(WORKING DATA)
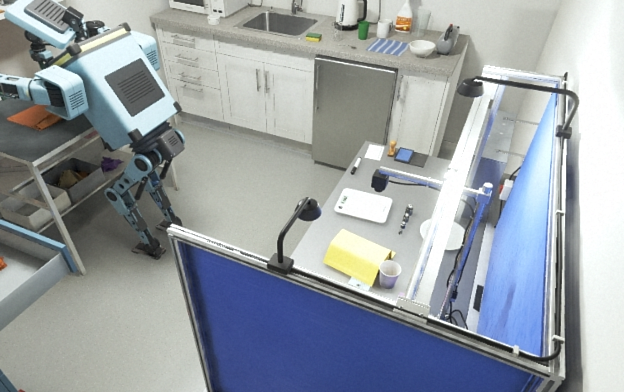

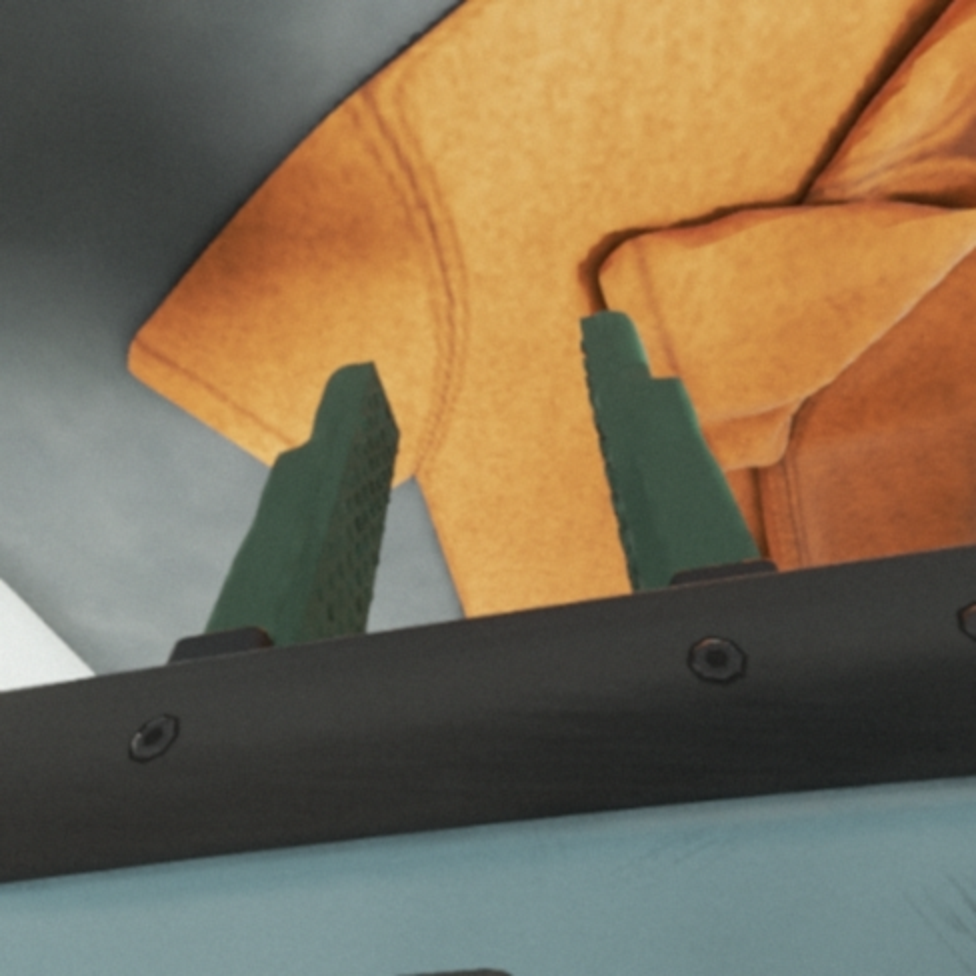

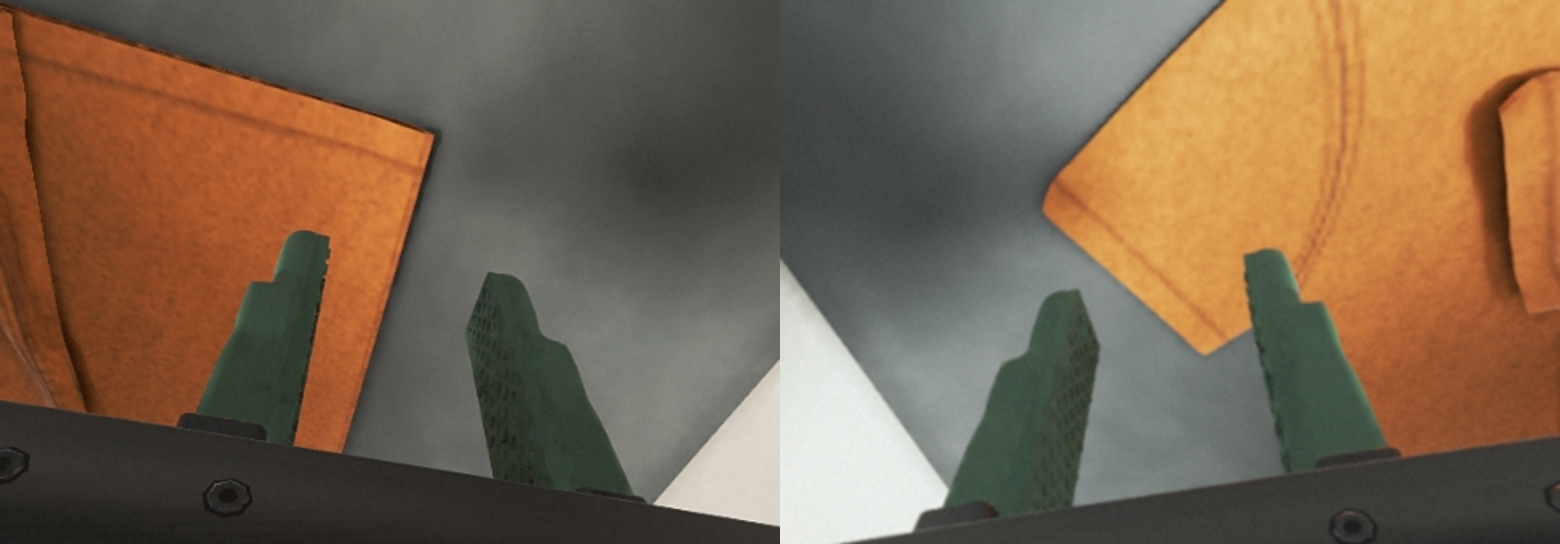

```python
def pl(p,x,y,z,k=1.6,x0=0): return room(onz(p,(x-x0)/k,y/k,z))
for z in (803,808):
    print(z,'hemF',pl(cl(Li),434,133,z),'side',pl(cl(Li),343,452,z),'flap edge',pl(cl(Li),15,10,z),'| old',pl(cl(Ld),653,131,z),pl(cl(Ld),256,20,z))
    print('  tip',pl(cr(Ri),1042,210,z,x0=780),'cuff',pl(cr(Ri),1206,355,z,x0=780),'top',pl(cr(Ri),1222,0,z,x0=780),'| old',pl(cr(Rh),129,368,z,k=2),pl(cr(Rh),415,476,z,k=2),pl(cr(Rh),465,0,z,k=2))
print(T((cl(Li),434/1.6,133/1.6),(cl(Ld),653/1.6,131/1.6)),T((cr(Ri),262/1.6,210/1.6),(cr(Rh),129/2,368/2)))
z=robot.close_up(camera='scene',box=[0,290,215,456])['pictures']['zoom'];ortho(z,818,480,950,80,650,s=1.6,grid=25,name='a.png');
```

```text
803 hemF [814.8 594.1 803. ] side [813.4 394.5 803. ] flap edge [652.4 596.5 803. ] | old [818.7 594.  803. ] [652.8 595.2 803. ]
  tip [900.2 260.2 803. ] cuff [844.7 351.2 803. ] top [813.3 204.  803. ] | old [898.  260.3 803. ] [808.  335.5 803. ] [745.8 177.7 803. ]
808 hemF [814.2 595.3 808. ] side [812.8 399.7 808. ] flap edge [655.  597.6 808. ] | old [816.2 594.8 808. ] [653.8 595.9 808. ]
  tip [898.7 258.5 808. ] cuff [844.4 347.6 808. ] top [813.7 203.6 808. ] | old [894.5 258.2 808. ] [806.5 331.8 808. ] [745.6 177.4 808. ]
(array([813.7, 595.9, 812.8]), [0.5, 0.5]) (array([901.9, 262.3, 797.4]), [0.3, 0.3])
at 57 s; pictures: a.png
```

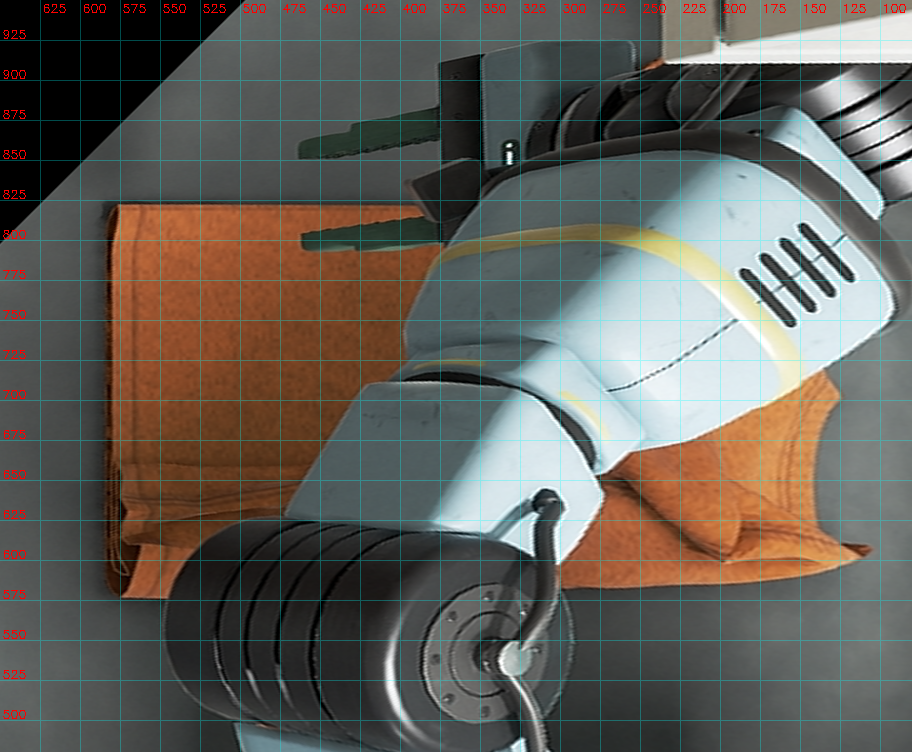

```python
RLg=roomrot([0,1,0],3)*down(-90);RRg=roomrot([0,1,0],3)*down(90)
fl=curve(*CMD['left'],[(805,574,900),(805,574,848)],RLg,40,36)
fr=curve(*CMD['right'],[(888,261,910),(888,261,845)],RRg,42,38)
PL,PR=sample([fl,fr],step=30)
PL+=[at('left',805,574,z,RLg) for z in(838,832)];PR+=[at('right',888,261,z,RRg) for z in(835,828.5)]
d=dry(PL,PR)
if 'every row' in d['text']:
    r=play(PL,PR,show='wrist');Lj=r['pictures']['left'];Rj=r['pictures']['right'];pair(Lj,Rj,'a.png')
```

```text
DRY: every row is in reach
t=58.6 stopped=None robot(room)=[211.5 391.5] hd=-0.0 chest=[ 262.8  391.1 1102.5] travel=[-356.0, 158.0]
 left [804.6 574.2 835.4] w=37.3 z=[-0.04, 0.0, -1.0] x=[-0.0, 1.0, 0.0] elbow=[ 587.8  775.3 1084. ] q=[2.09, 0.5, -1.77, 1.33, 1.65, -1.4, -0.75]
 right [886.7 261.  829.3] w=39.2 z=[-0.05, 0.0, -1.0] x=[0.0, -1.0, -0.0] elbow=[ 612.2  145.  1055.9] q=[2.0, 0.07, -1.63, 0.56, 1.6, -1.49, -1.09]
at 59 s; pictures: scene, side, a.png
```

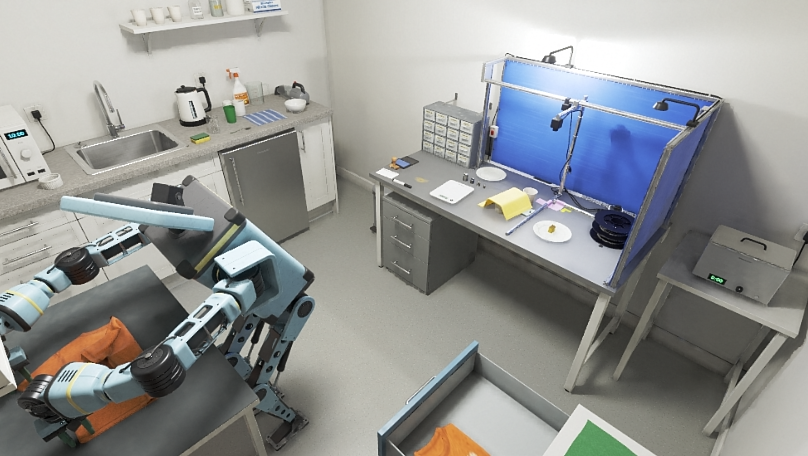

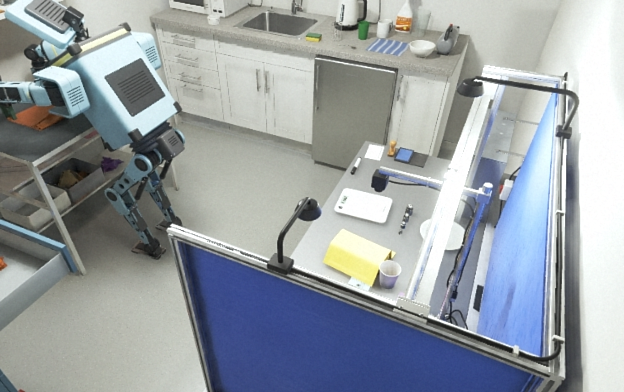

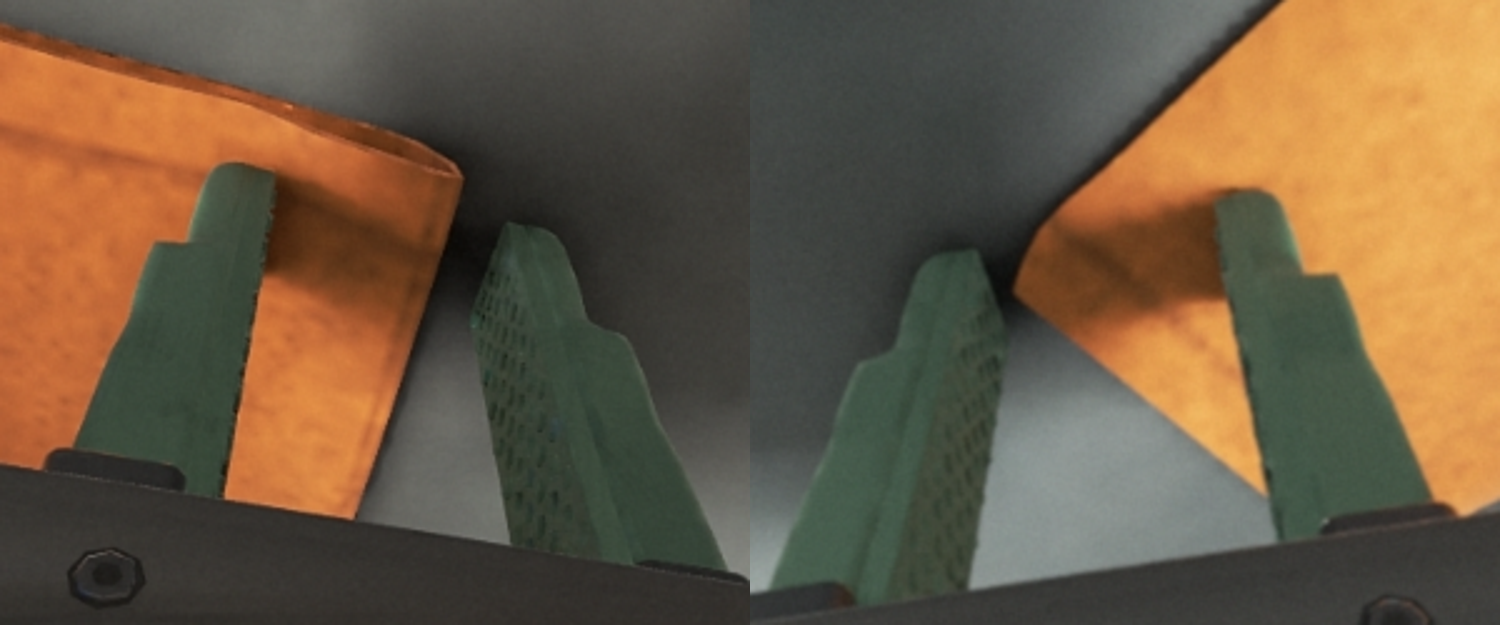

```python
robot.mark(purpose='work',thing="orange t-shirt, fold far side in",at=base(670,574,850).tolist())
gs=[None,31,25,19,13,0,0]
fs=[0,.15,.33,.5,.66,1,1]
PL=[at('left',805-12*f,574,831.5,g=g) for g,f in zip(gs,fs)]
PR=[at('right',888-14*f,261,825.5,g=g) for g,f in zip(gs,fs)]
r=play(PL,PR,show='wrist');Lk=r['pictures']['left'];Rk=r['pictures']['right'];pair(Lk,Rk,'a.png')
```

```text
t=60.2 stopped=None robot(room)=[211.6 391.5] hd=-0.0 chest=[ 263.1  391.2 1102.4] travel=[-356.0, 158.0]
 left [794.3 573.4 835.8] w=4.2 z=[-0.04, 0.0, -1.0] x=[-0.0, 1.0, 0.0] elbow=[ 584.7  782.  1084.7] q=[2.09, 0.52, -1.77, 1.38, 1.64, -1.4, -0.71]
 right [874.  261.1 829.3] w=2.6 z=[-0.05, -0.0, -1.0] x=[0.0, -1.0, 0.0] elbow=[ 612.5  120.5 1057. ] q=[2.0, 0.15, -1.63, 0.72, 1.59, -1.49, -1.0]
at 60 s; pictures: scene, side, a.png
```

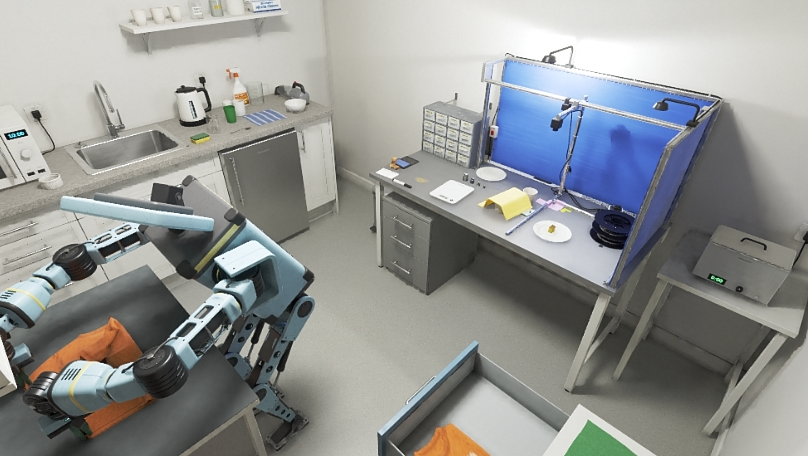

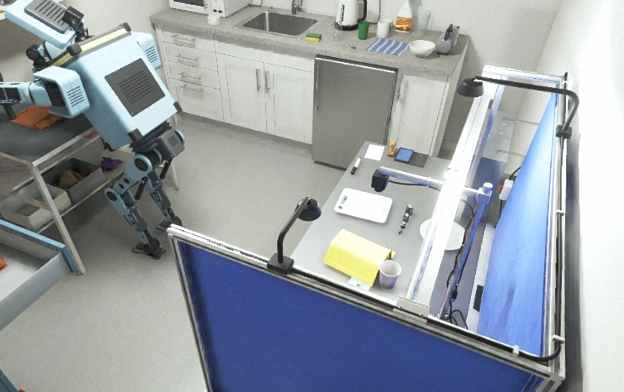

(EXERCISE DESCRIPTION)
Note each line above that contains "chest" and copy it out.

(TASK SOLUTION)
t=58.6 stopped=None robot(room)=[211.5 391.5] hd=-0.0 chest=[ 262.8  391.1 1102.5] travel=[-356.0, 158.0]
t=60.2 stopped=None robot(room)=[211.6 391.5] hd=-0.0 chest=[ 263.1  391.2 1102.4] travel=[-356.0, 158.0]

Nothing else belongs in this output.